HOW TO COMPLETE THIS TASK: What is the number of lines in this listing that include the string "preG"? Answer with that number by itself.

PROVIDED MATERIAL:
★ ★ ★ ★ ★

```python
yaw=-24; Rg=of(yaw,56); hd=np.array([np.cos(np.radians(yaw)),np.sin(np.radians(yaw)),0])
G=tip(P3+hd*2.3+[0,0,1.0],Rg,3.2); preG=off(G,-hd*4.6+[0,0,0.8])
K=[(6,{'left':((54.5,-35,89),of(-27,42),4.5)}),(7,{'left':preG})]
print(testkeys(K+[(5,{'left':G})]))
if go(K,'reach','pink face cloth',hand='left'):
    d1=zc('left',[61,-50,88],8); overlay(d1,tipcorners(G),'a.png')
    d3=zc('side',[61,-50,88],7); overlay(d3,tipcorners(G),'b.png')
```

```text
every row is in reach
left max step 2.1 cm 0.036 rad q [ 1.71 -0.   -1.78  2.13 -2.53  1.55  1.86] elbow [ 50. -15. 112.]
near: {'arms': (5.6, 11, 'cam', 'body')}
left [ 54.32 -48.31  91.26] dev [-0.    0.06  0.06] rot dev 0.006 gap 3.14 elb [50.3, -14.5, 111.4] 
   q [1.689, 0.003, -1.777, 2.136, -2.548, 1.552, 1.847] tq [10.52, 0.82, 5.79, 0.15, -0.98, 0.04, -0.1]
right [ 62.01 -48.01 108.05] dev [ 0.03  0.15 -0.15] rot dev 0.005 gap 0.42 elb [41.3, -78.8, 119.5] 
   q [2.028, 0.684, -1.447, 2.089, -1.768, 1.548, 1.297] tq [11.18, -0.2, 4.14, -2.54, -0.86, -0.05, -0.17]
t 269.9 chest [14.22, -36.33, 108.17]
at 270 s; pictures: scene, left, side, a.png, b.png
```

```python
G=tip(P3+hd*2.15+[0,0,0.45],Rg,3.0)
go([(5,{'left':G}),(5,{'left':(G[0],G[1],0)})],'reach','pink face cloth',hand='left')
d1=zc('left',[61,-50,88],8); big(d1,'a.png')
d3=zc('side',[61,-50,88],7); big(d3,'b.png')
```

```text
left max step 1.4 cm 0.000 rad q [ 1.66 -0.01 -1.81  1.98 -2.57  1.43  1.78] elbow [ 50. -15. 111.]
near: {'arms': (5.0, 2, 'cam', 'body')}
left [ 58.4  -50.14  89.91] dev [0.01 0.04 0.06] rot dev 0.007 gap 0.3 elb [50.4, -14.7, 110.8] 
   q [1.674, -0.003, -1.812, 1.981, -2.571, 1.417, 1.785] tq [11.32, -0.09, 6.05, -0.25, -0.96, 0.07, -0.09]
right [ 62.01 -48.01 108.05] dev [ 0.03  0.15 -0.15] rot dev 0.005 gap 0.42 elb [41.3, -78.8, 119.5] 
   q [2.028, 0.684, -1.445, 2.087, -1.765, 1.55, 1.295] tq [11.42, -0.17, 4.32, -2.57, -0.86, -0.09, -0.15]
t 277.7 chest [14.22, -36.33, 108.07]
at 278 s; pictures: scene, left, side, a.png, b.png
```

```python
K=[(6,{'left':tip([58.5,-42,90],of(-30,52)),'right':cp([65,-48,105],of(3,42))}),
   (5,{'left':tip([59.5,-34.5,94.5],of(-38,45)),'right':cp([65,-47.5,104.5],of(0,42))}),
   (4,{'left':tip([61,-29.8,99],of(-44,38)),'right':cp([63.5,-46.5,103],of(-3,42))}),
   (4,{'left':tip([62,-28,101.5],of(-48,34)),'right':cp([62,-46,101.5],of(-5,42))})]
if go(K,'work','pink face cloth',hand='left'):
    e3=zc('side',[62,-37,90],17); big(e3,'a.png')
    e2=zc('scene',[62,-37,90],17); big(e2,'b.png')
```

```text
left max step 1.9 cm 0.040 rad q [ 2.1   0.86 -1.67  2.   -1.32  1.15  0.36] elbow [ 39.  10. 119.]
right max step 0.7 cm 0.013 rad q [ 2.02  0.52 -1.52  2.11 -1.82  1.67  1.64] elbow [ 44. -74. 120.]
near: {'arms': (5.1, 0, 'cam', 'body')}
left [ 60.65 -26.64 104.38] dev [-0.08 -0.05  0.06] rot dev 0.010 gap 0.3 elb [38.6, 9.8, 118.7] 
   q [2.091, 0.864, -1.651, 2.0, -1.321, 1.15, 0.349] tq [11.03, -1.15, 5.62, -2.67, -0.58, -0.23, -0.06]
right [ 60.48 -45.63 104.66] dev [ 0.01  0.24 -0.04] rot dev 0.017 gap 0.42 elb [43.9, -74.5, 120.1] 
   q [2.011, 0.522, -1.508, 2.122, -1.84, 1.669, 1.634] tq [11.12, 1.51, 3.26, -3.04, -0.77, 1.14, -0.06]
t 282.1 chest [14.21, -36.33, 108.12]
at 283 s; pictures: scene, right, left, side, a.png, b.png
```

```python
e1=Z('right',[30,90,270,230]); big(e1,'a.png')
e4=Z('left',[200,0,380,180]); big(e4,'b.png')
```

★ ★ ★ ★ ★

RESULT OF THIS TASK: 2